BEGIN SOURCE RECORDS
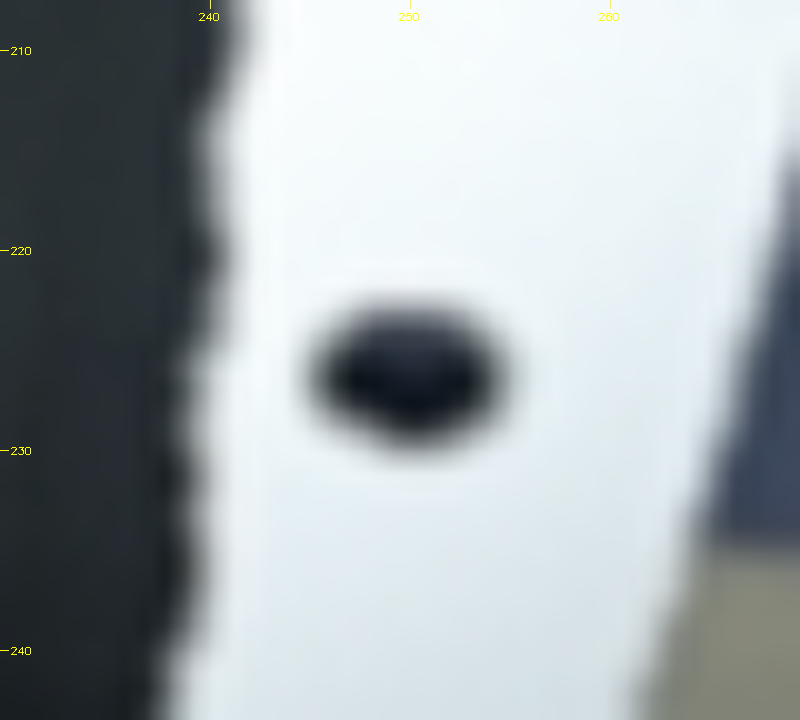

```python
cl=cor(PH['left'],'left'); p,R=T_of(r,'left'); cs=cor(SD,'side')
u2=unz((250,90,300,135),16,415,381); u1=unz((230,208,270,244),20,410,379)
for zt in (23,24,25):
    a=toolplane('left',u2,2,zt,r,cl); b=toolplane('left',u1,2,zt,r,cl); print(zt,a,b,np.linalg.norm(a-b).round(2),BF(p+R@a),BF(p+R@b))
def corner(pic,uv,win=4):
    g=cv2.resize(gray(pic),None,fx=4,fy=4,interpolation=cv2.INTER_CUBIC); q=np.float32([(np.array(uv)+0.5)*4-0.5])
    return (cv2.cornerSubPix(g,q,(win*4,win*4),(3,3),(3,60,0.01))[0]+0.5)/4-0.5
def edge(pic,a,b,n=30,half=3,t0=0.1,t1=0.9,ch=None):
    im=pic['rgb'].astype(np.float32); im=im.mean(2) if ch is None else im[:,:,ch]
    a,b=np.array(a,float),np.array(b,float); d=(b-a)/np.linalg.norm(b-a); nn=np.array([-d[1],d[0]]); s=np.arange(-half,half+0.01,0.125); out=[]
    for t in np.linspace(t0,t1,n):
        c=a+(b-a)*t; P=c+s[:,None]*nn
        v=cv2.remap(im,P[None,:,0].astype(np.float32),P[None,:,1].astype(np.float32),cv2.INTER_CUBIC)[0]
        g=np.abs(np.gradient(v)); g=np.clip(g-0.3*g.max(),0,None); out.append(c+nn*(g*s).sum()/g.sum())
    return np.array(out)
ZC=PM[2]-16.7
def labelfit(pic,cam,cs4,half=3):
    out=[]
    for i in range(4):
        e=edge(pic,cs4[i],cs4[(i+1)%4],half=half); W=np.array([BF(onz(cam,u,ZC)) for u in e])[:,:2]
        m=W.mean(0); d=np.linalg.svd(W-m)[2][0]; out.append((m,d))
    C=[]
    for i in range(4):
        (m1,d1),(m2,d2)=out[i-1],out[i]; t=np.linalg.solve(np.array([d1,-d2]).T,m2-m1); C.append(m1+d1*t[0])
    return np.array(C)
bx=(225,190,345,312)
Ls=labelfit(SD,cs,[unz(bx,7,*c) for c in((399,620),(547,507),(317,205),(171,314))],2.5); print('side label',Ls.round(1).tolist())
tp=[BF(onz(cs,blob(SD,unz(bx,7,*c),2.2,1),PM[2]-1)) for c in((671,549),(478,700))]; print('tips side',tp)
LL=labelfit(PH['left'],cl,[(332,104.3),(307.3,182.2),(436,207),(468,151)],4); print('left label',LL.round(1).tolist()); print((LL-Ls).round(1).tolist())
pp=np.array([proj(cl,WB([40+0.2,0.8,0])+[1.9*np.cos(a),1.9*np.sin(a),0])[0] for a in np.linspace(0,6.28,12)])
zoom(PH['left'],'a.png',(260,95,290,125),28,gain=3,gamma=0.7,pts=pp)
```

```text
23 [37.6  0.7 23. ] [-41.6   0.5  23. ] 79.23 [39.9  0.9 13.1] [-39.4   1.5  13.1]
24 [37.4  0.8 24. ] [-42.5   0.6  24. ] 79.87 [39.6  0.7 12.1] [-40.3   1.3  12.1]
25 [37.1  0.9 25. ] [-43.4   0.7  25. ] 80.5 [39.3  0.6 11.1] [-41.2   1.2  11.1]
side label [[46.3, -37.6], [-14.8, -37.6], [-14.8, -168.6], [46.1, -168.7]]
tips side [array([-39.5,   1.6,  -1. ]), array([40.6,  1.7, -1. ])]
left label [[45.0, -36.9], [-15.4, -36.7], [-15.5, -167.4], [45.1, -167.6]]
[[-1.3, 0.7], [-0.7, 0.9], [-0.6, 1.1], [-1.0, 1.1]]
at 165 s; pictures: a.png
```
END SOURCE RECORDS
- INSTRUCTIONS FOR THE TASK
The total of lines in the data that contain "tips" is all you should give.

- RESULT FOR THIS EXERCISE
2